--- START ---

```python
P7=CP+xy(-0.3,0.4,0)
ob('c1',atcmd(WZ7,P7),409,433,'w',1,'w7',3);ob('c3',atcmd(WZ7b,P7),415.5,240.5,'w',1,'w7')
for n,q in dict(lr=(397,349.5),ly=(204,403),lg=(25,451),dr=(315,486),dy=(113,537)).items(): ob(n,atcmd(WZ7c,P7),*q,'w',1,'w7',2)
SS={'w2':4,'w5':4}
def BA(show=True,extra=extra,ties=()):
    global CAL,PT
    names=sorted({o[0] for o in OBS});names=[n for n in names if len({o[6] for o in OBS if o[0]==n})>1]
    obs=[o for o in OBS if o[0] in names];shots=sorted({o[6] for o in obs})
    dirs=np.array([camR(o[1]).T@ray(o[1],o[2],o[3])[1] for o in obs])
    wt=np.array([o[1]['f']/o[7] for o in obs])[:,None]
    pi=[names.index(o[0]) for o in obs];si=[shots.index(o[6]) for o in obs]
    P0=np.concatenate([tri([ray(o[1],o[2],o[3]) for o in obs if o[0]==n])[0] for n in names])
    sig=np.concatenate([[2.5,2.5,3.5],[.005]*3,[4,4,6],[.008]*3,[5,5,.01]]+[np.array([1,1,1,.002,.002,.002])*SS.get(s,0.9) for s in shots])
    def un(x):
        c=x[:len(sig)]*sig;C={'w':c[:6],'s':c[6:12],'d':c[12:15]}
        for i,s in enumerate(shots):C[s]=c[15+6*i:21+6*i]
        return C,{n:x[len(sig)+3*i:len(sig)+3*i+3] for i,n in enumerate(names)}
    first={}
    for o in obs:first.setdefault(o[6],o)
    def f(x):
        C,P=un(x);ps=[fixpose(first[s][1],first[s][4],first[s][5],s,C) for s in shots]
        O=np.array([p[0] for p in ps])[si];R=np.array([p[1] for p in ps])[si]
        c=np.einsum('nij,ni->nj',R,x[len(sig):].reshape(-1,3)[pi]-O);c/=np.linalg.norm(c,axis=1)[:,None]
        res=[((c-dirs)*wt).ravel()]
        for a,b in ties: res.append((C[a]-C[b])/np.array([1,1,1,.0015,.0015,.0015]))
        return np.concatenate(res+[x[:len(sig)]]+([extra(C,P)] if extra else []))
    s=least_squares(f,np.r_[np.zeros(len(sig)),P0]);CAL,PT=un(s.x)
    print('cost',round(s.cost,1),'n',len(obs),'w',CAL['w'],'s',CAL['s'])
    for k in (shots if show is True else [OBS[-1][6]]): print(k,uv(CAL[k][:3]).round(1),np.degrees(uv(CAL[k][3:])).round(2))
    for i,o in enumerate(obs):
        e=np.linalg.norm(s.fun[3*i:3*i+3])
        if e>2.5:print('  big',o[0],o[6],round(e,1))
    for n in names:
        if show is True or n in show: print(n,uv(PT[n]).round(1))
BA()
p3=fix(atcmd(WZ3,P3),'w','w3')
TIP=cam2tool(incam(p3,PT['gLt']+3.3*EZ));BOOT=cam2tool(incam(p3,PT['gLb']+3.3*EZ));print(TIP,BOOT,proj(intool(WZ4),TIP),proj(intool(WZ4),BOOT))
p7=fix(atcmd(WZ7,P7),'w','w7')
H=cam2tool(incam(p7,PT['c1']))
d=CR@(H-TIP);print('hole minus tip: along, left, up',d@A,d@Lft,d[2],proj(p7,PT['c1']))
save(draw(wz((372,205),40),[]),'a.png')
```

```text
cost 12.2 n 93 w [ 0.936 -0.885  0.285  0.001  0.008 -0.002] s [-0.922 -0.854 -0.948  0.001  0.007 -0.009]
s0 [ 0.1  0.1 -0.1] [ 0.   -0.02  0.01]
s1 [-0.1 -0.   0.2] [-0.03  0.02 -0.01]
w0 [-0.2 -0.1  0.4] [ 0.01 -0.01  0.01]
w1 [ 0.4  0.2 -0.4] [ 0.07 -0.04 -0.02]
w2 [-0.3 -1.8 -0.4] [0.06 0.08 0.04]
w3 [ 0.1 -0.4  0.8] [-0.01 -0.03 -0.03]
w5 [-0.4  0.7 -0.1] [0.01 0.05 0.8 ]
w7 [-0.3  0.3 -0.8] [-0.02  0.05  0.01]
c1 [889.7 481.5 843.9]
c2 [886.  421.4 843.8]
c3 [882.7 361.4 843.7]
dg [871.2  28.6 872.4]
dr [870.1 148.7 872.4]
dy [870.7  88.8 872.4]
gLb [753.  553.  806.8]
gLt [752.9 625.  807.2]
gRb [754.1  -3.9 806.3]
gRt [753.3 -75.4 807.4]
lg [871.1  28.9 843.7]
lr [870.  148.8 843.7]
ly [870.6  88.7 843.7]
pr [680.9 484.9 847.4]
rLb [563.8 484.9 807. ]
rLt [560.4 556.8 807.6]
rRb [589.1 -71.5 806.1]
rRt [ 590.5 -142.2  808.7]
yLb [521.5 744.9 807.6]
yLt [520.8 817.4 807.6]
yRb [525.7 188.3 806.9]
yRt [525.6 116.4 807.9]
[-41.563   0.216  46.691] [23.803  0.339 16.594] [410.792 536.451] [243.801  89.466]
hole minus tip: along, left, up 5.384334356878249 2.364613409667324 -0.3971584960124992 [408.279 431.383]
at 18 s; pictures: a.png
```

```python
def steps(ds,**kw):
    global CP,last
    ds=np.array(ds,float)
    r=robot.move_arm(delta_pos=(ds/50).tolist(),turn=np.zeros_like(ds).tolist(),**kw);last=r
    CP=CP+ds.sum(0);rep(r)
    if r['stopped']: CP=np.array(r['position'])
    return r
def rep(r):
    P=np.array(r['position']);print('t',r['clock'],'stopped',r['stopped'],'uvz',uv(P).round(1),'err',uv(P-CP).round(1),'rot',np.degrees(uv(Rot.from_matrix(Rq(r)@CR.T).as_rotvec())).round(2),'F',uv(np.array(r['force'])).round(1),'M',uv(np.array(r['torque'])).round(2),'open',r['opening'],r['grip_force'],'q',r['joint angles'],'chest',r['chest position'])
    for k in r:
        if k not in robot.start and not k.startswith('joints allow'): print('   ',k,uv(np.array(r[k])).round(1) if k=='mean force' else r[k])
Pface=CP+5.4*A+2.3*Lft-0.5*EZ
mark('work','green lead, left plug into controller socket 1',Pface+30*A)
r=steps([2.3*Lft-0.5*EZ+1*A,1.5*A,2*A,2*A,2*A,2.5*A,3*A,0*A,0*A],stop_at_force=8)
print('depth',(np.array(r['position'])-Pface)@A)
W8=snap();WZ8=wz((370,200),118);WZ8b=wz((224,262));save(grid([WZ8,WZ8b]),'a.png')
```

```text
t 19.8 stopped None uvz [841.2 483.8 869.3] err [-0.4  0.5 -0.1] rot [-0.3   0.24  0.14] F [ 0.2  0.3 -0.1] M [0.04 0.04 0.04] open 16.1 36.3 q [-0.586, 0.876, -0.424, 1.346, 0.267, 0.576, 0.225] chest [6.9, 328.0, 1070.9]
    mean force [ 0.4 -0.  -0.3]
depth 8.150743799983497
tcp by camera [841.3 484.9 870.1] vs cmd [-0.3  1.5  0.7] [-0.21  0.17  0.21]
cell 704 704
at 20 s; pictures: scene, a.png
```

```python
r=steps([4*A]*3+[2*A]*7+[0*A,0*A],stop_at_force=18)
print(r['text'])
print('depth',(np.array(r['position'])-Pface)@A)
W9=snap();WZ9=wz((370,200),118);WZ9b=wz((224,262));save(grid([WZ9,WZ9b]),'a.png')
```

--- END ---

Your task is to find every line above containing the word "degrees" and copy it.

    for k in (shots if show is True else [OBS[-1][6]]): print(k,uv(CAL[k][:3]).round(1),np.degrees(uv(CAL[k][3:])).round(2))
    P=np.array(r['position']);print('t',r['clock'],'stopped',r['stopped'],'uvz',uv(P).round(1),'err',uv(P-CP).round(1),'rot',np.degrees(uv(Rot.from_matrix(Rq(r)@CR.T).as_rotvec())).round(2),'F',uv(np.array(r['force'])).round(1),'M',uv(np.array(r['torque'])).round(2),'open',r['opening'],r['grip_force'],'q',r['joint angles'],'chest',r['chest position'])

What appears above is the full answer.